In all, of the more than 1 meg light-green cards issued in 2001, only 3376 - or a fraction of one per cent - were issued to immigrants with "extraordinary power", according to government statistics.
Melania Trump'southward ability to secure her green carte not just gear up her on the path to US citizenship, but put her in the position to sponsor the legal residency of her parents, Viktor and Amalija Knavs. The Washington Post reported final month that the couple are now close to obtaining their own citizenship.
The Knavses are reportedly retired.
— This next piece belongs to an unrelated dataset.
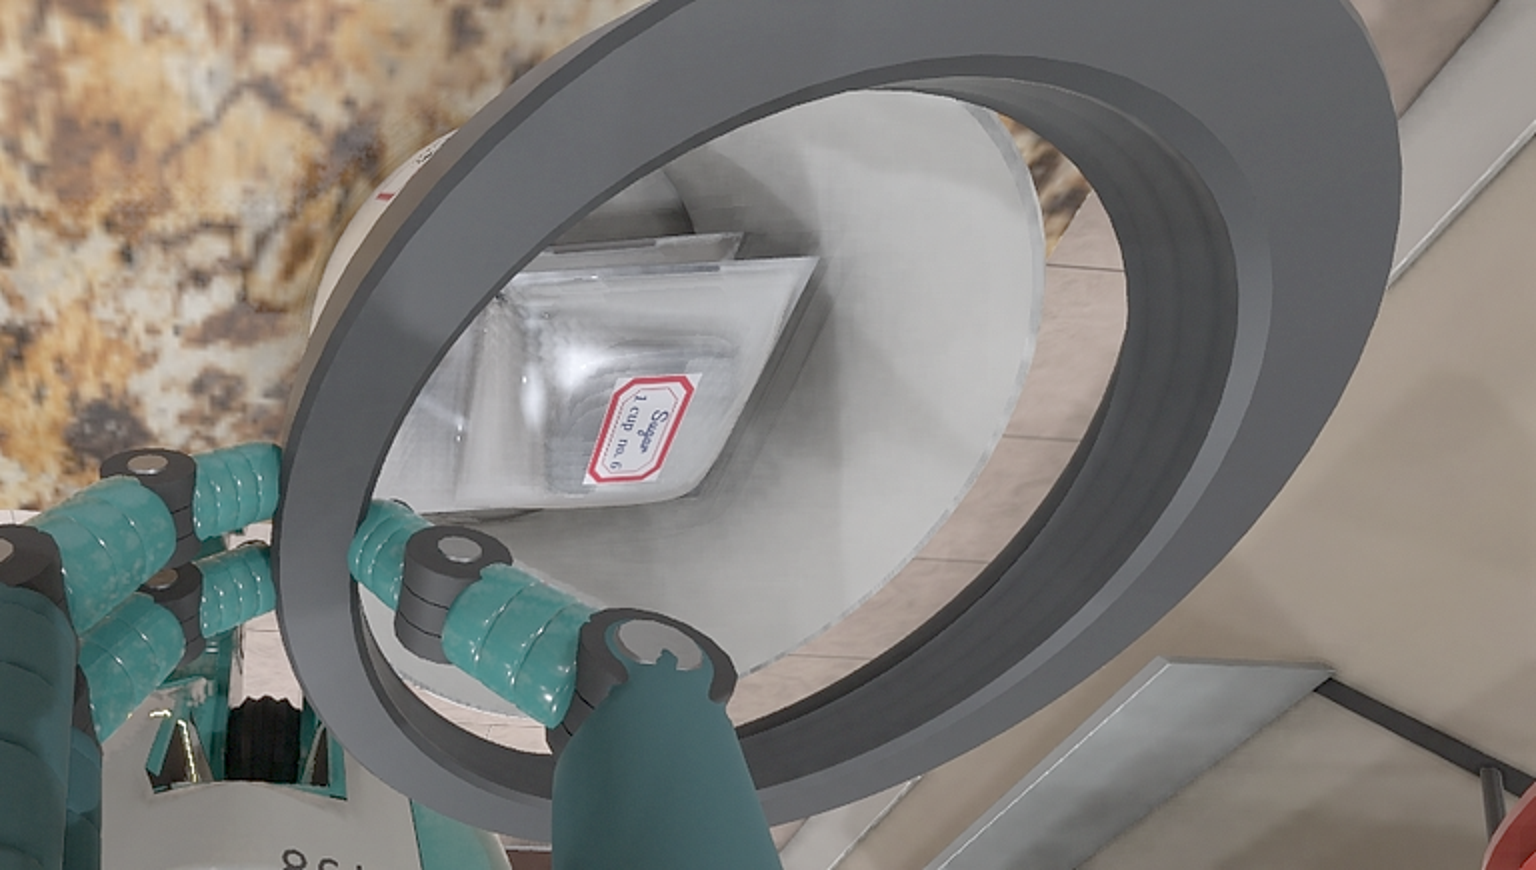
In Slovenia, Viktor Knavs, at present 73, worked as a chauffeur and car salesman. Amalija Knavs, at present 71, was a pattern maker at a cloth factory.
President Donald Trump has proposed catastrophe the sponsorship of relatives such as parents, slamming every bit "chain migration" the decades-long power of The states citizens to assist relatives in obtaining legal residency.
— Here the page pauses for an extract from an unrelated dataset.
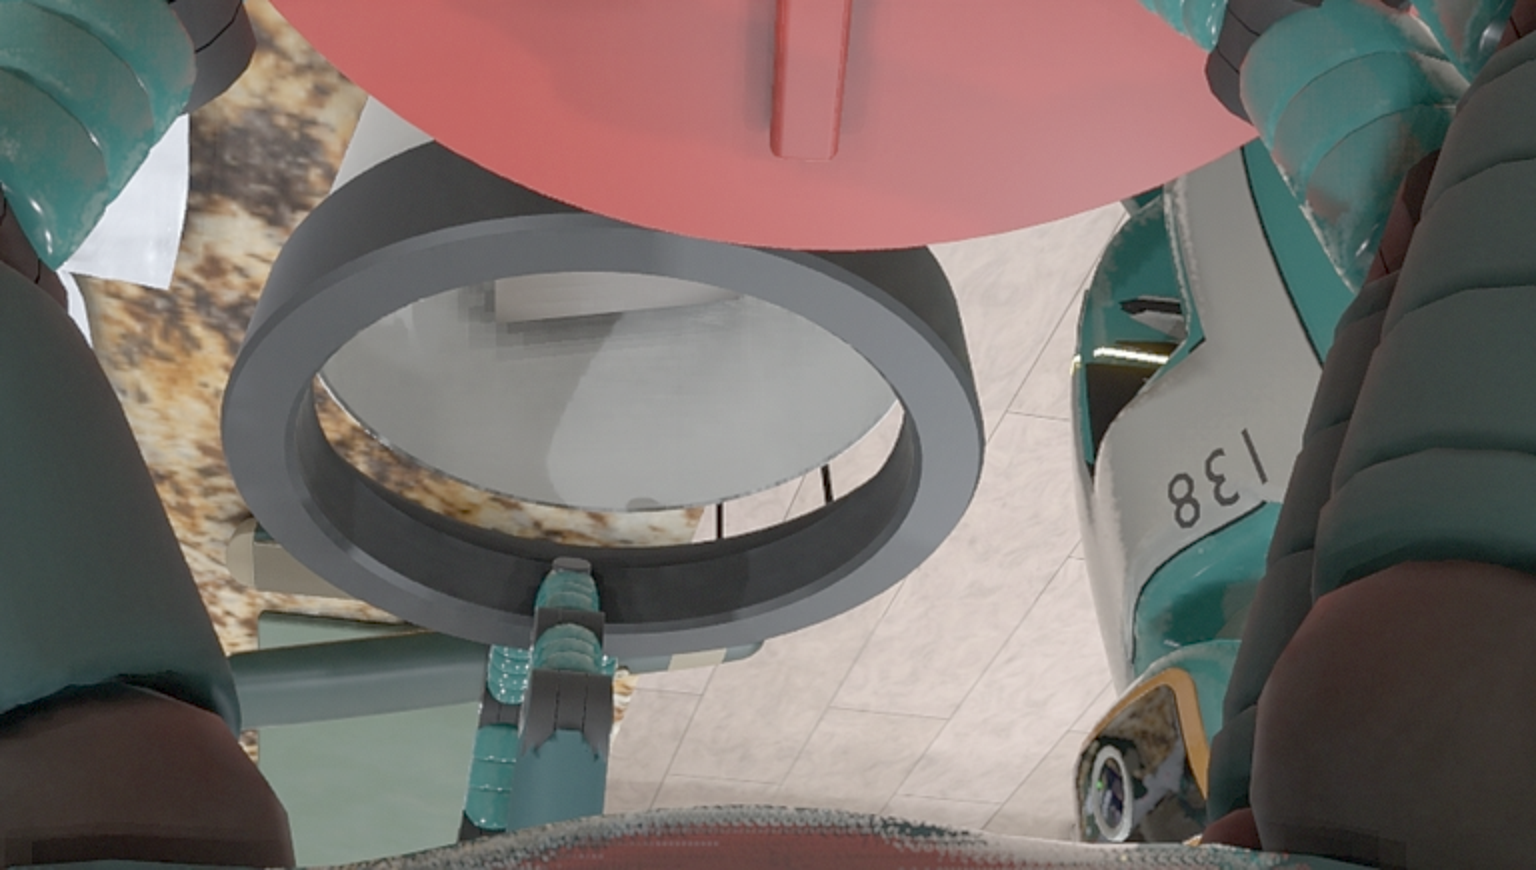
"CHAIN MIGRATION must end now! Some people come in, and they bring their whole family with them, who can be truly evil. Not Acceptable!" Trump tweeted in November.
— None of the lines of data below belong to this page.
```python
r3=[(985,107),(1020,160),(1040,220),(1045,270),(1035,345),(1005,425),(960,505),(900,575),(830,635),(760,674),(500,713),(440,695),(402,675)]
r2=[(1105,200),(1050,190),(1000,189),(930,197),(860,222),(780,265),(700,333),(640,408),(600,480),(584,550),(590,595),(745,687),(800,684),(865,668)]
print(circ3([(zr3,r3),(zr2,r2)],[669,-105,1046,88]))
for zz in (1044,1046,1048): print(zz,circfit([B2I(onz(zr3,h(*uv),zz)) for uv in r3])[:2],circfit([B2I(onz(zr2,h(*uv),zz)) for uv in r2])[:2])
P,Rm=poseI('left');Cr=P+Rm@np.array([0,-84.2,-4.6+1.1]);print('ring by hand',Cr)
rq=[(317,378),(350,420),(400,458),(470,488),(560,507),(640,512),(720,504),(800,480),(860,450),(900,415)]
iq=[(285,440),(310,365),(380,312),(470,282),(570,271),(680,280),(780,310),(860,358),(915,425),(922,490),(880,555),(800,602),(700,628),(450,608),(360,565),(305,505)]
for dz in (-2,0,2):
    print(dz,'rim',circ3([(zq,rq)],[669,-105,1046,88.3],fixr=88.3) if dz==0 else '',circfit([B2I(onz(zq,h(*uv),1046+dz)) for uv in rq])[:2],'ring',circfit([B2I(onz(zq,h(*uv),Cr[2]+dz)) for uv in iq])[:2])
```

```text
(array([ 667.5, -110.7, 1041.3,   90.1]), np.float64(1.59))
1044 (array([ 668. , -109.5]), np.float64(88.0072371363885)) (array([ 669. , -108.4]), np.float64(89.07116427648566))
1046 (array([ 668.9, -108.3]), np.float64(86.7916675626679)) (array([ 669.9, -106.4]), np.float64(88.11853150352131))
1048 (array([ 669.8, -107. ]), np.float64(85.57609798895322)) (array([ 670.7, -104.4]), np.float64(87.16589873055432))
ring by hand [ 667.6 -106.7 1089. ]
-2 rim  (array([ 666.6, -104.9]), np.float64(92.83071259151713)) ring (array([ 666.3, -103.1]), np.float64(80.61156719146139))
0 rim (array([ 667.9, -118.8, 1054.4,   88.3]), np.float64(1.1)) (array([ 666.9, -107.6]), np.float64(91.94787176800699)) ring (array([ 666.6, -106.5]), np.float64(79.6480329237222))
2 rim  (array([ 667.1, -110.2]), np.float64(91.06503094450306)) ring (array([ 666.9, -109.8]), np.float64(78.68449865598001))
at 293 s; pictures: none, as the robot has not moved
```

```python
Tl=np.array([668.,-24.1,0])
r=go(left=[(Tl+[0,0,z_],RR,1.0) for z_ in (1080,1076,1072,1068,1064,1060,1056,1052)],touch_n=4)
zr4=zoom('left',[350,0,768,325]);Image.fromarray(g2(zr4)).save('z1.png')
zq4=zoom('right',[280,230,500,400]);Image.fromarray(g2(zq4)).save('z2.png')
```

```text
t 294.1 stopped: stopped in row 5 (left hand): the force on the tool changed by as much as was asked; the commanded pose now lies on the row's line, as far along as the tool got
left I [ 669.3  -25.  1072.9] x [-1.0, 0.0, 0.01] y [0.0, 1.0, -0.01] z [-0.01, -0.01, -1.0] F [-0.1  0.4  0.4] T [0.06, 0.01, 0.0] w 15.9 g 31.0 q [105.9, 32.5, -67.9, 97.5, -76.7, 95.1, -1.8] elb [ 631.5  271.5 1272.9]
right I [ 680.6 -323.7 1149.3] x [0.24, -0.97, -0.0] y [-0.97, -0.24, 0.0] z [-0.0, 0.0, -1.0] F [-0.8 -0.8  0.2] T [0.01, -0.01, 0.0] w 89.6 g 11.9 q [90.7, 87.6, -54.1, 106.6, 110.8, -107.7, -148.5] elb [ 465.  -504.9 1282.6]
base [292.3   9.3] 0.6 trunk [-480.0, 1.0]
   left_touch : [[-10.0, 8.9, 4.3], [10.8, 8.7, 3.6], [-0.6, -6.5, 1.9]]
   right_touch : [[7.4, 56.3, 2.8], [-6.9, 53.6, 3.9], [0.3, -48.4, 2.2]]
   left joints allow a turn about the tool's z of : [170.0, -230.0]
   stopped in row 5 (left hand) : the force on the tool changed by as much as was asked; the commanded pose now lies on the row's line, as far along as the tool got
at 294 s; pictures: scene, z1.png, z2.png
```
Michael Wildes, an attorney for Melania Trump and her family, declined to comment on whether she sponsored her parents for light-green cards. He said he was not surprised that so few immigrants from Slovenia obtained EB-1 green cards in 2001 because the criteria are stringent.
"Mrs Trump was more than than amply qualified and solidly eligible," he said. Merely he declined to discuss the qualifications that the first lady cited in her petition for permanent residency.
"There is no reason to adjudicate her petition publicly when her privacy is so important to her," Wildes said.
A White House spokeswoman for the offset lady referred questions about her clearing process to Wildes.
Immigration experts said the President's efforts to restrict legal clearing turn the spotlight on lingering questions virtually how the start lady and her family members obtained residency in the Us.
The biggest one: how did she convince immigration authorities that she qualified for the EB-i plan?
Morrison, the former congressman and immigration expert, said that Melania Trump'southward resume in 2001 seems "inconsistent" with the requirements of the visa.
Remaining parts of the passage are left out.